In 1832 Father Post went east to Homer, New York and brought back a wife, Lucretia Hobart, from her home there.  Says Mrs. Ely:  “They came up the Maumee by ox wagon and pirogue propelled by a pole.  Three sons were born to the Posts:  Truman, who died in infancy, and Martin and Aurelian Hobart.  When Martin was five and Aurelian was two, Lucretia died.

Logansport had school from the very beginning.  The town was laid out in April of 1828 and in September of the same year the leading men of the community took a subscription to start a school.  There were probably no public schools then.  But, says Mrs. Ely:  “my five brothers were fitted for college at home with little dependence upon the schools of the town.”  Girls, as a rule, did not go to college then.  “My father taught us Greek, Latin and my mother was always ready to help us with our studies.  The hour after noon dinner was chosen as recitation hour as being least liable to interruption.  I can see my father now in the big rocking chair, softly whistling to himself has he unraveled some intricate sentence for us, never content until we had dug down to the last root of the word in question.  When he took the reader from us and read some passage from Milton or Bryant, he would comment ‘that is fine poetry’.”

There were seven children in the Post family, five boys, the two by the first wife and three more by the second wife and two daughters by the second.  The second wife was Eliza Breed, a native of Keene, N.H., who Dr. Post met in Granville, Ohio when he was on his way to visit his mother in the summer of 1841.
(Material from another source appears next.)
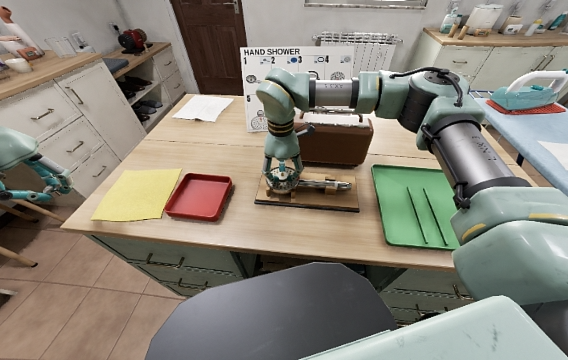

Post stopped in Granville, Ohio to spend a few days with Dr. Jacob Little, pastor of a church there and he met Miss Breed, then teaching in a seminary for young women in that town.  On his way back to Logansport again, having arranged in advance, via mail, for the young teacher to come with him, and confine her teaching to the lonesome little boys in the parsonage.  She seems to have been an admirable mother to the two little ones she found waiting for her when she arrived, as well as the five who came later.

Mrs. Ely says about her:  “she had by nature an enthusiastic temperament which all hardships of pioneer life could not crush.  The mother of five children, the stepmother of two, she was never too busy to take her hands out of the bread pan to point out to us a word in our Latin dictionary or to share our delight in a new found wild flower.  She was of slender frame.  I think she was always the mainspring of family life, guarding jealously my father’s hour of study, yet finding time for parish calls, for her young women’s Bible class, and for all the various activities of her position.”

Father Post relinquished his active pastoral relationship with the town church in 1865 or 1866 but continued to serve the rural congregation in an informal way for several years.  He died on October 11, 1876 and is buried in the old 9th Street Cemetery.  No information was at hand regarding the life of Mrs. Post after he died.